Award-winning Lebanese-Palestinian documentary filmmaker Carol Mansour had spent years painting houses, selling popcorn at a movie theatre concession stand, and bartending before her friend called to convince her to register for a filmmaking workshop in Montreal at 31. She had always been intrigued by filmmaking but had not considered that she might want to pursue it, or that it was even a viable career option.
However, the nine-month-long course cemented her interest in the field, and she fell in love with it. After the course ended, Carol went on to film and edit her brother’s wedding video, and found that she enjoyed the process of making it into an “out of the box” wedding video.
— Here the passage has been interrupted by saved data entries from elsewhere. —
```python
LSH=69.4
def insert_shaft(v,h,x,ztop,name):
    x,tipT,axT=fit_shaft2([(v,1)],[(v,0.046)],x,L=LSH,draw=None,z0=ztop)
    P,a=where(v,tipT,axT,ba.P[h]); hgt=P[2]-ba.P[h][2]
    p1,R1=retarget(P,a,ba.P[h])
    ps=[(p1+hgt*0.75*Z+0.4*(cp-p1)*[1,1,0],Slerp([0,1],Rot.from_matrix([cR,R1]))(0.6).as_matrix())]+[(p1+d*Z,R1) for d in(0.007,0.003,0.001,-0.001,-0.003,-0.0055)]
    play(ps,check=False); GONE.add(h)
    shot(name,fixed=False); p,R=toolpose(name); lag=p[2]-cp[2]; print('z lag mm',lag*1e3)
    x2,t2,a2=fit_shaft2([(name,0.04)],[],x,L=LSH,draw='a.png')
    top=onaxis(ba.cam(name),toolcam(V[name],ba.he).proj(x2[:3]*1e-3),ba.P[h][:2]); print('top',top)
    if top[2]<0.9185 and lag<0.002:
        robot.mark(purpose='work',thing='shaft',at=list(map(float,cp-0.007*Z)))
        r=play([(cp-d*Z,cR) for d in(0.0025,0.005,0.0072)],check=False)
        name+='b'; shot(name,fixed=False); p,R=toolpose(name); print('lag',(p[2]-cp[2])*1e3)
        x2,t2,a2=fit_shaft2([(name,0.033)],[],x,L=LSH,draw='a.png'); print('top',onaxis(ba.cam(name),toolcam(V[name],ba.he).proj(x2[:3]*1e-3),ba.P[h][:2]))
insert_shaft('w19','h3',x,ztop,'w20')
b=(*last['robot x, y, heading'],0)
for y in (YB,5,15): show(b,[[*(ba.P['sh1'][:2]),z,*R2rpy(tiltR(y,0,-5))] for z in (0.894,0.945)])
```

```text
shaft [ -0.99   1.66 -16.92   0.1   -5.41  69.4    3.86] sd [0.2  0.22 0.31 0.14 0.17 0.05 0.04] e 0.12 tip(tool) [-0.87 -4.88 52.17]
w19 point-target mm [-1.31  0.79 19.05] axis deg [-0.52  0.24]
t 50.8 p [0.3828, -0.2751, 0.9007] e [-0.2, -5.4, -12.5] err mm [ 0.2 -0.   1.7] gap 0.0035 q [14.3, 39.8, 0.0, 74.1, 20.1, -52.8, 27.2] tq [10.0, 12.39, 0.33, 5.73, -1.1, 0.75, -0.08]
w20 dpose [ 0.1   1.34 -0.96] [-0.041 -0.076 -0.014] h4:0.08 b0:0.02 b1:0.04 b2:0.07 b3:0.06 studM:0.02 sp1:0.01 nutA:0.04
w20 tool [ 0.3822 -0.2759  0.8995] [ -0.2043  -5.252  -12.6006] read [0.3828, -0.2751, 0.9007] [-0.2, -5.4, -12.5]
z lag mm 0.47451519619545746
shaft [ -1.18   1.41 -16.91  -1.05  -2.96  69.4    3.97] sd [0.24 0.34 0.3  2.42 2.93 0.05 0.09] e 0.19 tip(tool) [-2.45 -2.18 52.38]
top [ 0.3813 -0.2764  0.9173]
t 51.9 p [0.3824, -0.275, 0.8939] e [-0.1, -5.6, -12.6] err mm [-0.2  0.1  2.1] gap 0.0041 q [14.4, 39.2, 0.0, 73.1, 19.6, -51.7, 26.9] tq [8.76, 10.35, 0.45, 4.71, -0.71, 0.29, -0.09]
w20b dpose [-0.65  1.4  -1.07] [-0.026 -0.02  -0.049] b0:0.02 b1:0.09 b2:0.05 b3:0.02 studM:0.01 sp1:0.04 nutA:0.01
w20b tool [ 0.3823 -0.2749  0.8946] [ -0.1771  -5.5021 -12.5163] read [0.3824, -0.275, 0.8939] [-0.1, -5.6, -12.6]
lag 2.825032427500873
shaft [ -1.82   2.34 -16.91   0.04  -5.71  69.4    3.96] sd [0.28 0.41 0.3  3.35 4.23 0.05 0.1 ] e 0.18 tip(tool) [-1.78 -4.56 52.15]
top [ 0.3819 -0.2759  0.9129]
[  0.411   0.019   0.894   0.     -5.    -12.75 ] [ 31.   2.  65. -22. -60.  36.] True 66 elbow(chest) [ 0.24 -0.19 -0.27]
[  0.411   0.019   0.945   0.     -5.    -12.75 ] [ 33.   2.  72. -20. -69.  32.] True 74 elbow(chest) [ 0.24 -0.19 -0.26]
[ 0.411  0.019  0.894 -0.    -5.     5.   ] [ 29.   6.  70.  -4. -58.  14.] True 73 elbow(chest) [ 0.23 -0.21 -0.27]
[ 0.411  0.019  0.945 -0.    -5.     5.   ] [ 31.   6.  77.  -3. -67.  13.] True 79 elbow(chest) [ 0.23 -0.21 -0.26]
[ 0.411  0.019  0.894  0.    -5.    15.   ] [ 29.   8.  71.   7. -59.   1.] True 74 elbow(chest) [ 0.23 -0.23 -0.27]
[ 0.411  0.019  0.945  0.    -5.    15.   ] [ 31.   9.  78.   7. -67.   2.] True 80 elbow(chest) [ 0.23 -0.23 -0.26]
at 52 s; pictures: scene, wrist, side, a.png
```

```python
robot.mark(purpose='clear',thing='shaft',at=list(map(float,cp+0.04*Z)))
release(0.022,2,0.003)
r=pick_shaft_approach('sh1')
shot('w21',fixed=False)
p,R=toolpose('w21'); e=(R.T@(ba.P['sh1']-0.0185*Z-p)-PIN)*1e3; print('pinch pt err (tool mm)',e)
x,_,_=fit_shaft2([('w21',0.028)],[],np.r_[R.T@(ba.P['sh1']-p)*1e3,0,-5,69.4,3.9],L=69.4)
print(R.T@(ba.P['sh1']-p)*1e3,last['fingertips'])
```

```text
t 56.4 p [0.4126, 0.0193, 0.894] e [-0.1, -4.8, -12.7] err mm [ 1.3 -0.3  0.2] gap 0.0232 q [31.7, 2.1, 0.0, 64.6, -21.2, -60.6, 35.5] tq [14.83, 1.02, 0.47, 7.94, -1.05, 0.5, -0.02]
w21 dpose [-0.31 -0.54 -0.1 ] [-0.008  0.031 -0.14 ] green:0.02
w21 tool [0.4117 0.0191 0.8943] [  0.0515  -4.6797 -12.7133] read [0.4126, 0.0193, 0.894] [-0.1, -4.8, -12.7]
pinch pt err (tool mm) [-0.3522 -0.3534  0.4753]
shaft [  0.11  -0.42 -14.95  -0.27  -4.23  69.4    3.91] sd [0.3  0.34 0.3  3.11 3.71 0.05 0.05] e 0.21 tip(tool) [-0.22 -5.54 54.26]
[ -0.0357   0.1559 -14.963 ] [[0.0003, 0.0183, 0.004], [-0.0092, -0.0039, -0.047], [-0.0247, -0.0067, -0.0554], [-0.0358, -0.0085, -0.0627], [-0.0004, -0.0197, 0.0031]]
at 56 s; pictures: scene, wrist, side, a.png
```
She continued to follow her passion and flew to Cairo, Egypt to complete a two-month course in special effects and video editing, but she jokingly notes that she ended up teaching the teacher.
Carol then joined a Lebanese free-to-air television network, Future TV, in 1992 where she produced, directed, and hosted multiple live programs; she believes that is where she learned everything about filmmaking, calling it a “good school”. She left Future TV in 2000 to found her own production company, Forward Film Production, in Beirut, Lebanon. Since then, Carol’s films have garnered international attention, with over a hundred film screenings and official selections at numerous festivals across North America, Europe, and Asia.
Her films have won many prestigious awards, including the Best Documentary Award at the Delhi International Film Festival in 2018 and the Audience Award for Best Feature Film at the Boston Palestine Film Festival in 2017 for her film Stitching Palestine, which she considers her favorite project because it is deeply personal to her since both of her parents were Palestinian. Most recently, Carol won the Best Short Documentary at Rated SR Festival 2021 in New York and the Prix Spécial du Festival at the FIFOG 2021 Festival in Geneva.
She has also been awarded the Best Documentary Award at the Al-Ard Film Festival in Sardegna, the Women Film Critics Circle Award at 2015 Rated SR Festival in New York for her documentary film We Cannot Go There Now, My Dear, the Best Documentary at the 2014 Rated SR Festival in New York, and the Jury’s Special Mention at the FIFOG festival in Geneva for Not Who We Are (2013). Her film A Summer Not to Forget (2006) received Best Short International Documentary at the New Zealand Festival. She has also won the Jury’s Prize at the Institut du Monde Arabe in Paris and Best Documentary at the Arab Film Festival in Rotterdam.
Over the past 20 years, Carol’s documentaries have covered the region Lebanon, Yemen, Egypt, Sri Lanka, and Uzbekistan to name a few. However, she says this is not as fun or prestigious as it may sound; “It is a very tiring job. I have to spend editing a short film, or cutting down an interview from two hours to six minutes, listening to and watching the same footage over and over again. It can be very challenging. However, it is a great feeling when the movie is out.” While she doubts herself and her work every day, she believes the anxiety that comes with not being sure if the work is good has made her a better filmmaker.
Carol’s work reflects her concern for human rights and social justice, covering issues such as migrant workers, refugees, environmental issues, mental health, the rights of the disabled, war and memory, the right to health, and child labor. She says the most important part of the job for her is to be able to use her platform and medium to give people a voice and to make relevant art. “Sometimes people ask me why my film subjects are so harsh, but the people I am filming lead harsh lives. It is not about me, and I really try my best not to make it about me at all. I see myself as a human being trying my best to make films that can influence change in society.” Carol did not particularly enjoy being on screen, “it was overwhelming,” and much preferred being behind the camera.
She believes documentaries are very important, especially those that carry a message. documentaries to their curriculums. Two of her films, Maid in Lebanon (2005) and Maid in Lebanon 2 (2007) both documentaries that follow migrant workers in Lebanon, are still shown at several schools across Lebanon today and have a very large influence on young children. Carol also says it is important to watch out for what media is shown to children because everything is very accessible these days.
Carol believes that tough situations present us with an option to either act or remain silent and passive. To her, success comes when you act in the face of injustice doing your best to play a role in change. In the face of recent adversity, and after the Beirut Blast tore through Lebanon’s capital, she went down to the streets and started filming, refusing to stay at home. She has also produced two short videos during the COVID-19 pandemic including one dealing with losing her father to the COVID-19.
“The most important thing is to find something you like to do, something you are very passionate about. Do not give up just because the first time does not work out. This is what you are going to be doing for the rest of your life, pursue it.” While she thinks she was lucky to find a career that interests, challenges, and excites her, she believes people should not give up and settle for something they have no interest in. “Life is very tough, but I try to live by my motto ‘make the best out of everything.”